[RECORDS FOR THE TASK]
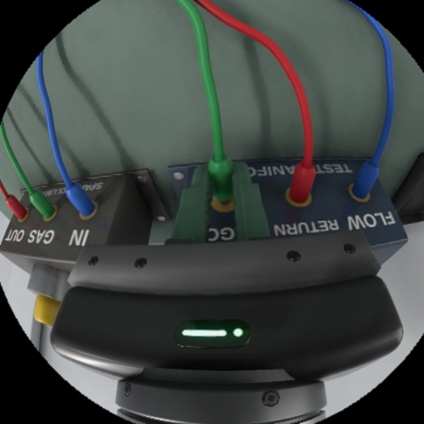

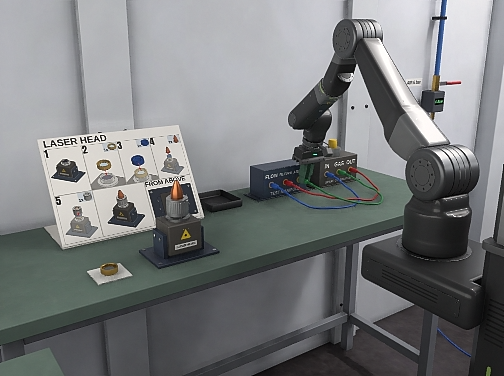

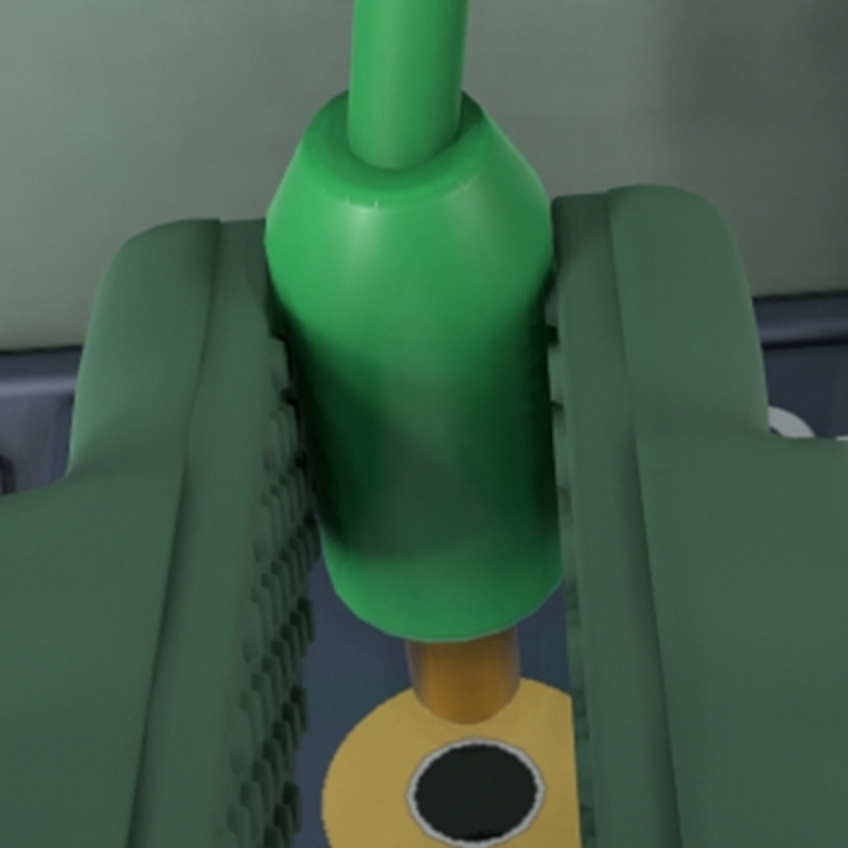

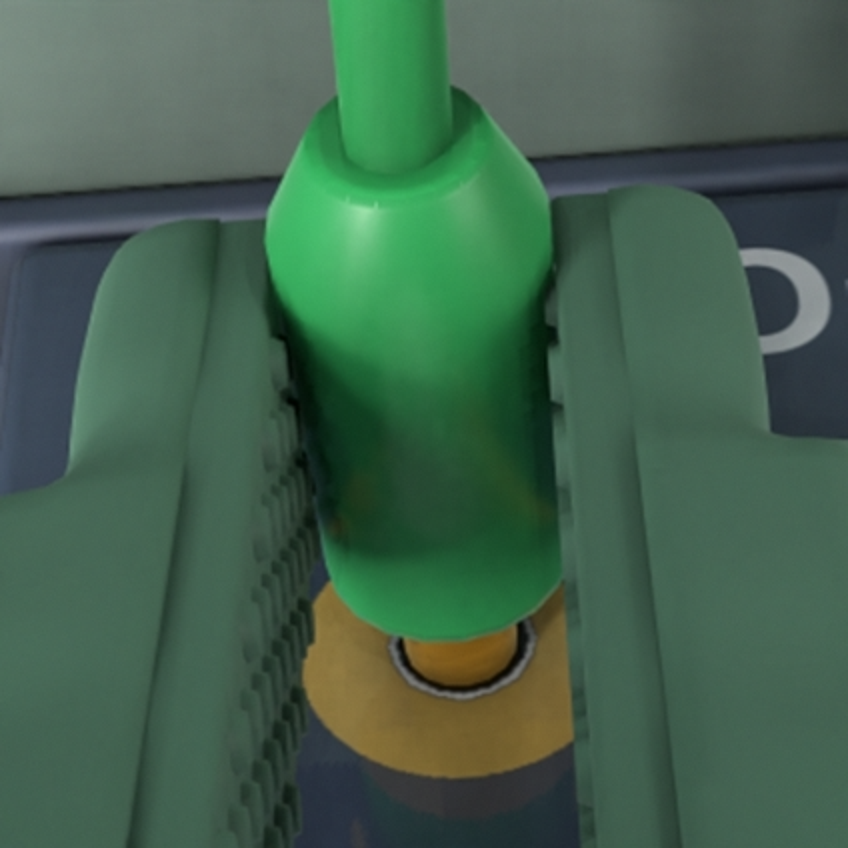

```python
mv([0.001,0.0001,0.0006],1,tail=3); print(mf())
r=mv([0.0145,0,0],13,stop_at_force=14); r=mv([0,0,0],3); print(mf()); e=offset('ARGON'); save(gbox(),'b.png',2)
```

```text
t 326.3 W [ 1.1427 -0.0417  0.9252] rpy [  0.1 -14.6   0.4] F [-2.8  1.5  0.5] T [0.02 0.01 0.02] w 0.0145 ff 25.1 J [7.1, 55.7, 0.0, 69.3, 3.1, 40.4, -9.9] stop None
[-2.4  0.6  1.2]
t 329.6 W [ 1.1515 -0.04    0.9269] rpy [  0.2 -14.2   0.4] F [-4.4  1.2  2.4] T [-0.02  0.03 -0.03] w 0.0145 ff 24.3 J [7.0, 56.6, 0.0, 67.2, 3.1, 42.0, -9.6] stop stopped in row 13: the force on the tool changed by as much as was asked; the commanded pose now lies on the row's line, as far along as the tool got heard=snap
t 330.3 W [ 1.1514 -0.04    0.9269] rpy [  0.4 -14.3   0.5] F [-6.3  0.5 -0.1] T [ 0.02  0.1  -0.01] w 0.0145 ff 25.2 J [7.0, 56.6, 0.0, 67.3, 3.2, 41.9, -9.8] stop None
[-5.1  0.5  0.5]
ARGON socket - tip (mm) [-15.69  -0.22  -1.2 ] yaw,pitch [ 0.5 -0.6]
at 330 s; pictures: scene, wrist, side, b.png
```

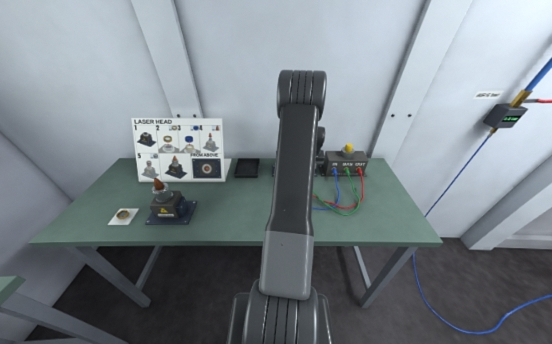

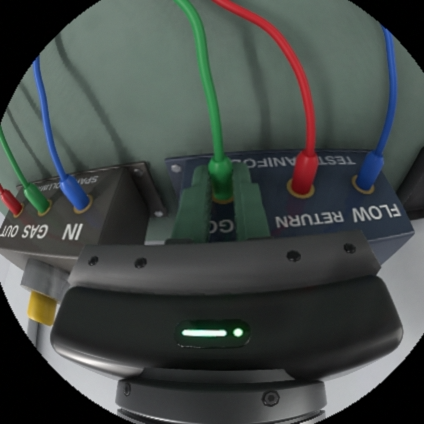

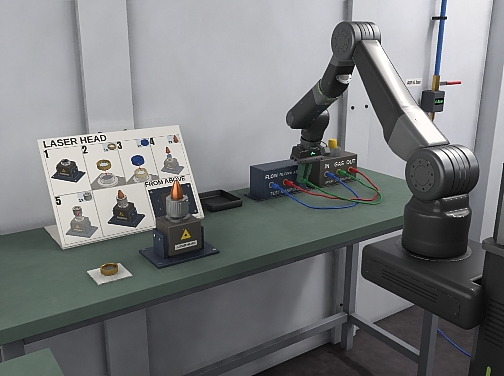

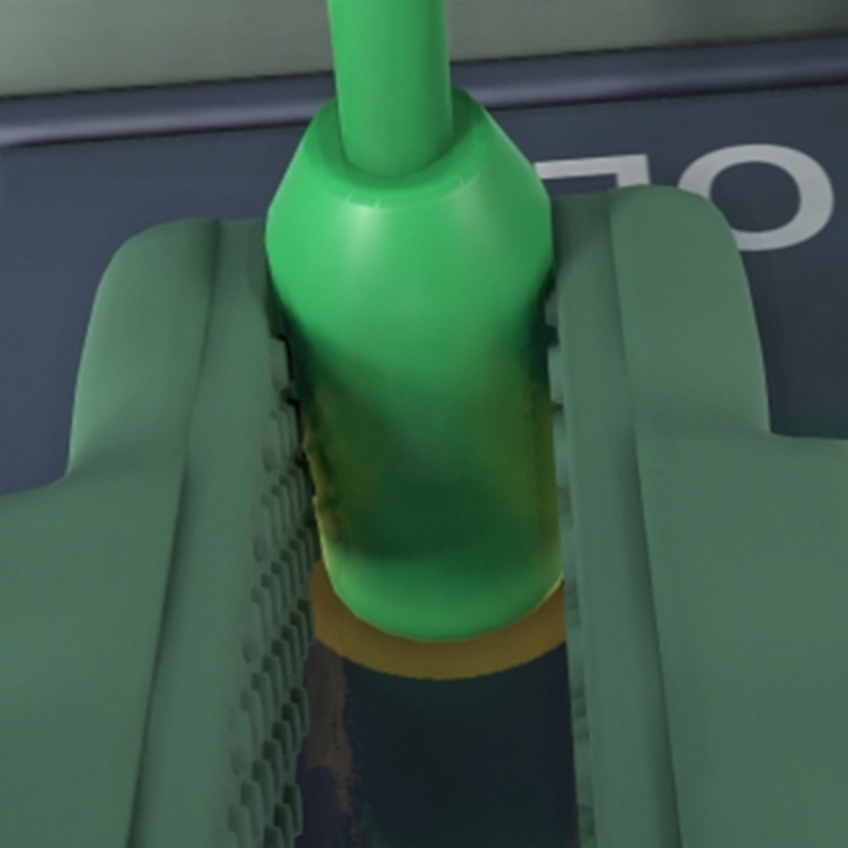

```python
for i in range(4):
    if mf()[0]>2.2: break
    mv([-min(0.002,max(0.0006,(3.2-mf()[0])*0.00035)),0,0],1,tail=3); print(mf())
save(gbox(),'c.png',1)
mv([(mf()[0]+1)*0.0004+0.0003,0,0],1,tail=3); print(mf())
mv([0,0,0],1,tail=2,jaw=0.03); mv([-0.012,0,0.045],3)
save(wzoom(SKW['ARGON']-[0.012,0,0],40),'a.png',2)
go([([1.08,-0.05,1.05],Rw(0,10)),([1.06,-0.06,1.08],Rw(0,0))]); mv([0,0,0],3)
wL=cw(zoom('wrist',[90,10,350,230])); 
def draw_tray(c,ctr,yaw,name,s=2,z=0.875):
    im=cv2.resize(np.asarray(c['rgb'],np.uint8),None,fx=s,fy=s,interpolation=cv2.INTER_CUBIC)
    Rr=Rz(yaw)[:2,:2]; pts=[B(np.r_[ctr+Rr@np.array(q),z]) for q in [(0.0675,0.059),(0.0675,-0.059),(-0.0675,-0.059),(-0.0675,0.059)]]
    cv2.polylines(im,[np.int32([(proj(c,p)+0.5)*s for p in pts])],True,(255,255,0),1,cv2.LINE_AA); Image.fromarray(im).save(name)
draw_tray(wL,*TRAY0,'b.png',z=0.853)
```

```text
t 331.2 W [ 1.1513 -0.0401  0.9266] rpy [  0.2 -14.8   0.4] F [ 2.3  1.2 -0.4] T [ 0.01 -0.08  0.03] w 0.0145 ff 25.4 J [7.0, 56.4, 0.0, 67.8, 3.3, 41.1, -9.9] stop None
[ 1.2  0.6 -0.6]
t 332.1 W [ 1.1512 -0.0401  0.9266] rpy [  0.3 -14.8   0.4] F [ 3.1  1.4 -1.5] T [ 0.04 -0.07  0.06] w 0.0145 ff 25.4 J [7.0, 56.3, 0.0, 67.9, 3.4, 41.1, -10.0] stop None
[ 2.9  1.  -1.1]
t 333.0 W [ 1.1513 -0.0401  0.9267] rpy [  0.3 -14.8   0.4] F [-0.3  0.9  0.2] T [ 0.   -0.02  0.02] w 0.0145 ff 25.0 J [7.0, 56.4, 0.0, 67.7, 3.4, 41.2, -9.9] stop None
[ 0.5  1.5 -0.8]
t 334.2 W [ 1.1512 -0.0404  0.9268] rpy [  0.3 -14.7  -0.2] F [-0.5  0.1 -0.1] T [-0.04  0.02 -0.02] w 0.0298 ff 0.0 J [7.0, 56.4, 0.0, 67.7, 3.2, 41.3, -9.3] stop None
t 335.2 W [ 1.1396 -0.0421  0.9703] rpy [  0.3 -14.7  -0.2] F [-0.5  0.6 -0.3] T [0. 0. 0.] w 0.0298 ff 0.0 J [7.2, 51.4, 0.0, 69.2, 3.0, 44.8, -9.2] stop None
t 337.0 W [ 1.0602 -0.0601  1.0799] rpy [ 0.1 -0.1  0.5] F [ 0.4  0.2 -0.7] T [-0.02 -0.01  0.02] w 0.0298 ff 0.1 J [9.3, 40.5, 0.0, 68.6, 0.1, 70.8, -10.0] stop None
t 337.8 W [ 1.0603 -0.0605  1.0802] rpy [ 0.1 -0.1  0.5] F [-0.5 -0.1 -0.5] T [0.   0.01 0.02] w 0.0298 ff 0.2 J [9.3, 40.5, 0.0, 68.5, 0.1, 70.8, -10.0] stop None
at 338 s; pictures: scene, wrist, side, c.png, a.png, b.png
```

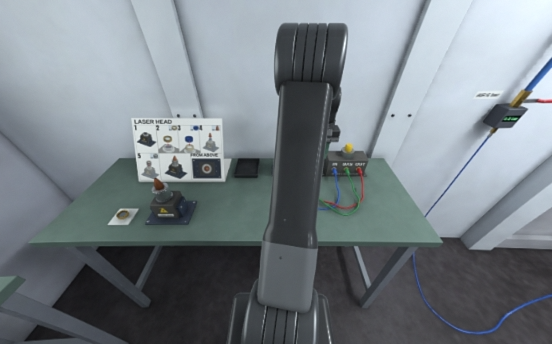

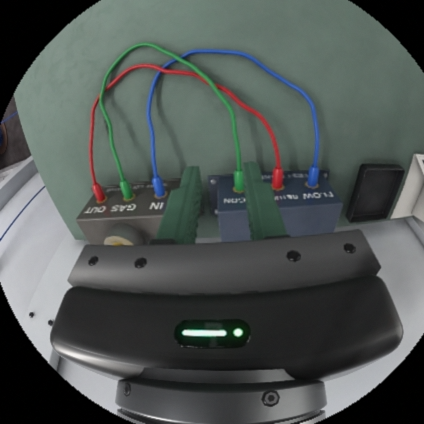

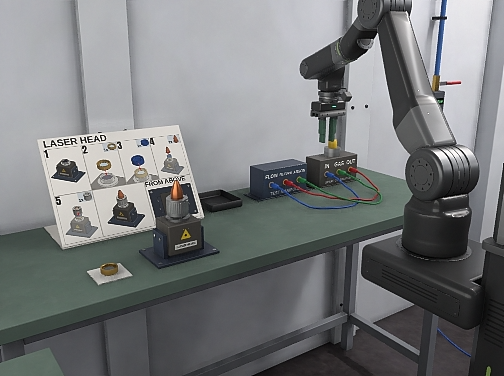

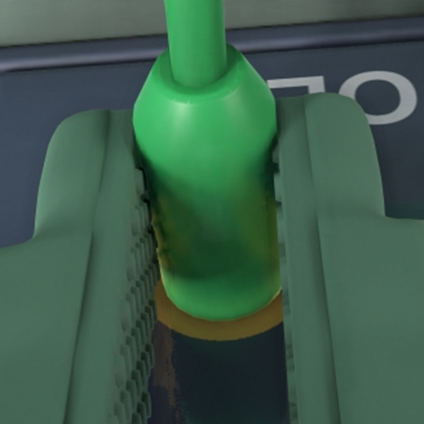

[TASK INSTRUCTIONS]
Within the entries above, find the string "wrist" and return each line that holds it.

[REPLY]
at 330 s; pictures: scene, wrist, side, b.png
wL=cw(zoom('wrist',[90,10,350,230])); 
at 338 s; pictures: scene, wrist, side, c.png, a.png, b.png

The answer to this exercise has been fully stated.